You’re gonna have a very hard time getting funding for this project though either way. OpenGov is dead, they have made participation percentages higher so W3F/Parity are required to vote or it won’t pass and W3F is no longer participating. https://x.com/BillLaboon/status/2033588420002369975?s=20

1 Like

Thank you so much @0xTaylor for checking it out and for the detailed feedback, really appreciate it.
I’m closing the waitlist bypass asap. I’ll add invite token validation to the signup endpoint.

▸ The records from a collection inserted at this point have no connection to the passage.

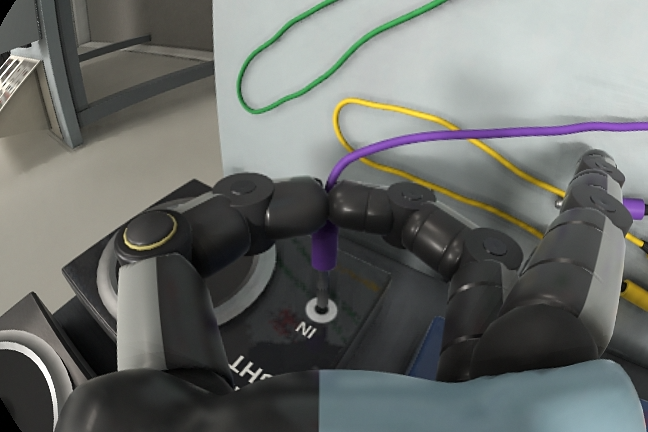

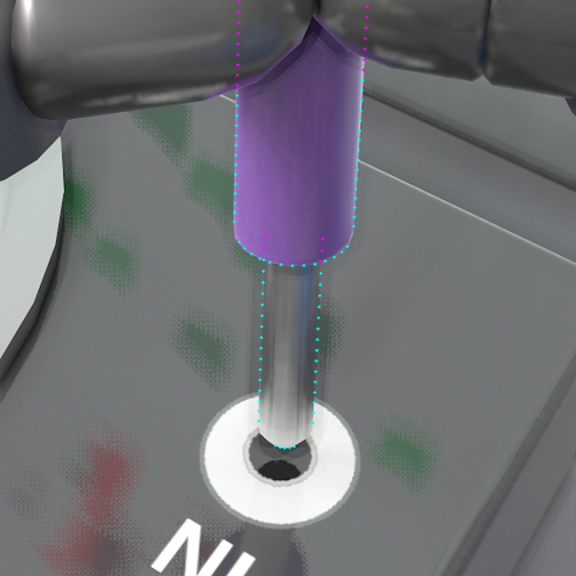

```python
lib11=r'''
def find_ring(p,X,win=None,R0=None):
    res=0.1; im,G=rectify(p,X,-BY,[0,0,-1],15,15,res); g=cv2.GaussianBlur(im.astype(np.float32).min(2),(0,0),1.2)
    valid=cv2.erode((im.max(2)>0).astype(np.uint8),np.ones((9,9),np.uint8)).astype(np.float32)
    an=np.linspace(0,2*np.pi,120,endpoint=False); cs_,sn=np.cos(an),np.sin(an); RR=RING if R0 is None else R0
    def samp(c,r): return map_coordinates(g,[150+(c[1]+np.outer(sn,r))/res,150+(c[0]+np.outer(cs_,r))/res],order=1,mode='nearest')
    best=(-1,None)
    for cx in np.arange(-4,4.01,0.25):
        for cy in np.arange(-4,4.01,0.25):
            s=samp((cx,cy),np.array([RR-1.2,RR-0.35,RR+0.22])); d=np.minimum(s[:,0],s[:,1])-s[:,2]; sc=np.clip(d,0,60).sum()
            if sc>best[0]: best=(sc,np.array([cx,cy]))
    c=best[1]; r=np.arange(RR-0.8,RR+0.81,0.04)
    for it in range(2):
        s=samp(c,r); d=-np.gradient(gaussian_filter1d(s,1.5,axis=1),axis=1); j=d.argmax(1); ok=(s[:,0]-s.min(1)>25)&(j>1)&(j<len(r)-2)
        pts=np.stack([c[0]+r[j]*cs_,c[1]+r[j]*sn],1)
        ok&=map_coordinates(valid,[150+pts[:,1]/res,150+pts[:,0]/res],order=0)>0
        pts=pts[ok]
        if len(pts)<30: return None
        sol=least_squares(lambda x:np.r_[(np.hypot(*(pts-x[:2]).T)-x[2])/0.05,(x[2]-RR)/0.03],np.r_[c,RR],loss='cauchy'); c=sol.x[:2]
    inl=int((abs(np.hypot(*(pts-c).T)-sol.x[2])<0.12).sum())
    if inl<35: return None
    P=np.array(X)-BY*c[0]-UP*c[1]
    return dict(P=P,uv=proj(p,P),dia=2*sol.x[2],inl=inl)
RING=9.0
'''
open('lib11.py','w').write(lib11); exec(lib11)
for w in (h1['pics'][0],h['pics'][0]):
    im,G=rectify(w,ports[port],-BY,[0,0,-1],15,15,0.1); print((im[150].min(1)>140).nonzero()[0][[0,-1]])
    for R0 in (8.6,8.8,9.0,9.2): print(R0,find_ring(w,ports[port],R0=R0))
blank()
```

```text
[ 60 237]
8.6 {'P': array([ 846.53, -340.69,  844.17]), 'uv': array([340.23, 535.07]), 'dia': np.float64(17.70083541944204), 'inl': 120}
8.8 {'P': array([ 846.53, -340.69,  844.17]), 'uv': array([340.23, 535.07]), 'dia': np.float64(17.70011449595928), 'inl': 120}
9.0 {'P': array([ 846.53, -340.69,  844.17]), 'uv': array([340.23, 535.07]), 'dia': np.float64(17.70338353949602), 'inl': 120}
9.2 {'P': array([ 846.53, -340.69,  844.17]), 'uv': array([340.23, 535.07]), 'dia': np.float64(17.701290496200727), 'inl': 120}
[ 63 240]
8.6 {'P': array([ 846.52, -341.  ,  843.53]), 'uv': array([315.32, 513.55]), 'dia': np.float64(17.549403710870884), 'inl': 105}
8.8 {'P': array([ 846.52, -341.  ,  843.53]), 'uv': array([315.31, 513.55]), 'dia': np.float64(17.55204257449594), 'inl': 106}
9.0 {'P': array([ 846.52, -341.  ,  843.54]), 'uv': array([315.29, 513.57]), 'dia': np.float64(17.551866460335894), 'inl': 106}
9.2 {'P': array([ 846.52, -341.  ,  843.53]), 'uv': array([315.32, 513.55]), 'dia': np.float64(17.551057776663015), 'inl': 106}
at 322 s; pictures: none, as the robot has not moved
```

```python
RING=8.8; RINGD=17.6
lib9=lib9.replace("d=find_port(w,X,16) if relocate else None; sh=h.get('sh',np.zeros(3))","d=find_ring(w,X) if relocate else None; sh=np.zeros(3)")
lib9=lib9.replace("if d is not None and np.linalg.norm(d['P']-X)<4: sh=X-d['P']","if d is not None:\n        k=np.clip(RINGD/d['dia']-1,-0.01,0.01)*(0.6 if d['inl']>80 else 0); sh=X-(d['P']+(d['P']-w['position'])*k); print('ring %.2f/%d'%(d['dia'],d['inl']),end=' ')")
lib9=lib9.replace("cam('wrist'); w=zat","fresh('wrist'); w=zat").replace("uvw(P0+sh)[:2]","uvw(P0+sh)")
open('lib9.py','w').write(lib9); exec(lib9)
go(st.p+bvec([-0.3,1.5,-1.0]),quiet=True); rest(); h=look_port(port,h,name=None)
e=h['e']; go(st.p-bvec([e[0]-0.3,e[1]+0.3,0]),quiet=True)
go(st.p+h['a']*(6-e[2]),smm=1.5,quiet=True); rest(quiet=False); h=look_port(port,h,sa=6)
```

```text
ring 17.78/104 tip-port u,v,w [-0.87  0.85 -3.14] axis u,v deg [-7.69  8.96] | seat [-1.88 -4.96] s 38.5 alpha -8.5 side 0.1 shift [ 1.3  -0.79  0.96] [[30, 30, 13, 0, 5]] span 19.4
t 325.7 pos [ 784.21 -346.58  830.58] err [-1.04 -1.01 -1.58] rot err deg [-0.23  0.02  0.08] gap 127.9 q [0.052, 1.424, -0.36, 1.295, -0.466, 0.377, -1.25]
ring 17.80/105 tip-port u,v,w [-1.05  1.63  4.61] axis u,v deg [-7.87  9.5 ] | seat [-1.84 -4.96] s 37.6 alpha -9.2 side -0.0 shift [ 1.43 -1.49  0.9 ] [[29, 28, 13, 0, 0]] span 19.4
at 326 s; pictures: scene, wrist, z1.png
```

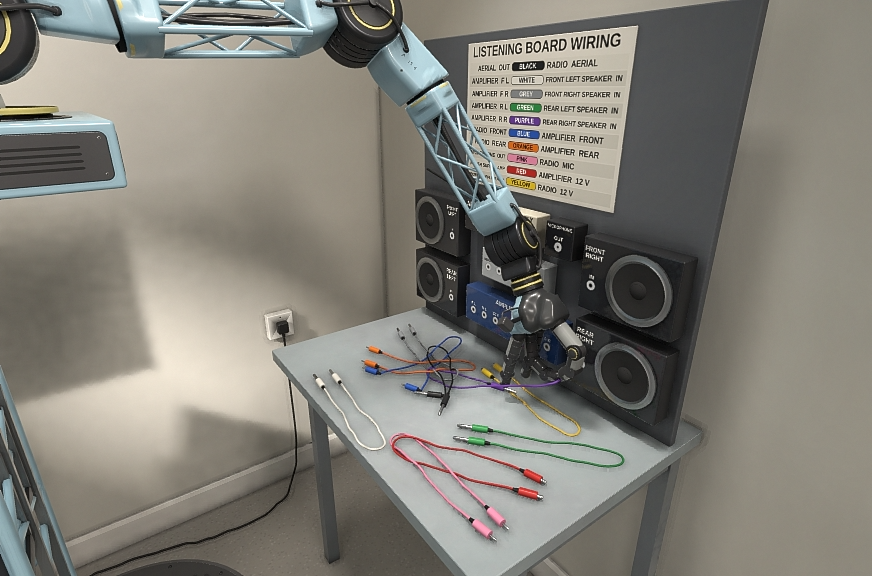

The rate limiting concern is fair too. Right now I’m on free tier which won’t hold up with multiple concurrent users. I’ll upgrade and implement long term caching and other solutions before that becomes a real problem and for other sources such as subscan, I maintain a subsquid indexer as fallback, will add more events to that to resolve any dependencies on those sources.

I’ll also tweak the query classification so it only does deep research when the question actually needs it.

Thanks again for the honest review, this is useful stuff.

If you’re interested any further, I can give your email a tester role, with uncapped rate limits.

P.S. Waitlist is now mandatory. Signup now goes through a database-level hook that checks waitlist approval status before any account can be created. Direct API calls to the signup endpoint without an approved waitlist entry get a 403.

Polkadot Forum topics and posts are now indexed as well, to deal with rate limiting issues.